No cenário nacional, a expectativa também é de crescimento. A produção brasileira total de etanol — somando cana-de-açúcar e milho — deverá atingir 40,69 bilhões de litros, volume 8,5% superior ao registrado no ciclo anterior. O principal motor desse avanço é justamente o etanol produzido a partir do milho, que já representa 28% da oferta total do País, ante apenas 9% registrados na safra 2020/21.
Apesar do crescimento acelerado, o Paraná ainda está em fase de consolidação desse segmento.
Segundo os técnicos do Deral, o Estado ainda não possui um polo consolidado de etanol de milho, mas os investimentos em andamento indicam que, nos próximos anos, poderá ocupar posição de destaque entre os maiores produtores nacionais.
Enquanto o etanol de milho avança, a produção paranaense de etanol derivado da cana-de-açúcar deverá registrar leve retração. A estimativa para o atual ciclo é de 1,18 bilhão de litros, redução de 2,2% em relação ao período anterior.
Leite tem valorização e produtores ganham fôlego
O boletim também destaca um cenário mais favorável para os produtores de leite no Paraná. Na primeira semana de maio, o preço pago ao produtor registrou alta de 5,2%, chegando a R$ 2,56 por litro.
De acordo com a análise do Deral, o aumento está ligado ao período de menor captação leiteira, além do encarecimento da alimentação do rebanho, fatores que reduziram a oferta às indústrias e pressionaram os preços para cima.
Apesar da melhora na rentabilidade, o setor segue atento ao avanço das importações de lácteos. No primeiro trimestre de 2026, as compras externas cresceram 26,5%, ampliando a concorrência de produtos importados com preços mais competitivos.
Milho resiste ao frio e geadas não causam prejuízos
Outro dado positivo do agronegócio paranaense envolve a safra de milho. Segundo o Deral, as geadas isoladas registradas recentemente no Sul do Estado não causaram danos às lavouras.
Atualmente, 96% da área plantada permanece em desenvolvimento, e o risco de perdas segue reduzido diante da previsão de chuvas e temperaturas estáveis para a segunda quinzena de maio.
Exportação de ovos cresce em valor
A avicultura também passa por um momento de reorganização estratégica no mercado internacional.
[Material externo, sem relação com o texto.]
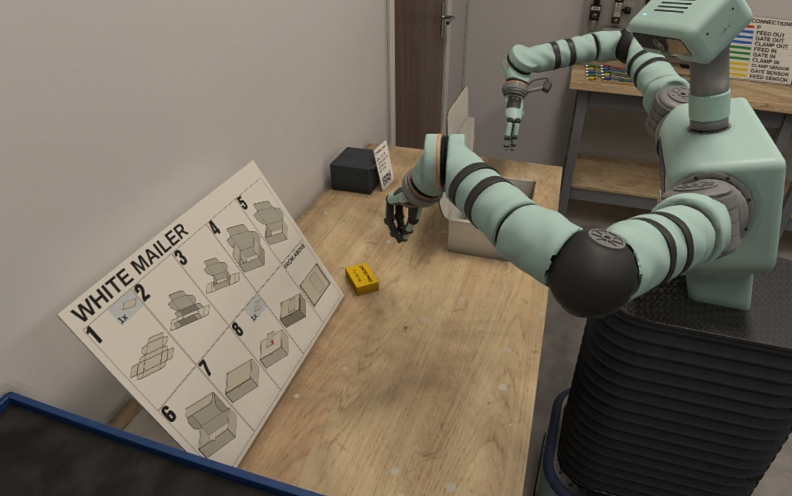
Após mudanças tarifárias impostas pelos Estados Unidos, produtores brasileiros ampliaram exportações para mercados considerados de maior valor agregado.
O Japão se destacou com crescimento de 122,9% no faturamento das compras de ovos brasileiros, enquanto países como Chile, Emirados Árabes Unidos e Senegal também ampliaram significativamente suas importações.
Mesmo com queda de 5% no volume exportado, o faturamento nacional do setor cresceu 16,4%, alcançando US$ 53,9 milhões no primeiro trimestre de 2026.
Nesse cenário, o Paraná manteve posição de destaque como o segundo maior exportador nacional de ovoprodutos, com faturamento de US$ 13,696 milhões no período.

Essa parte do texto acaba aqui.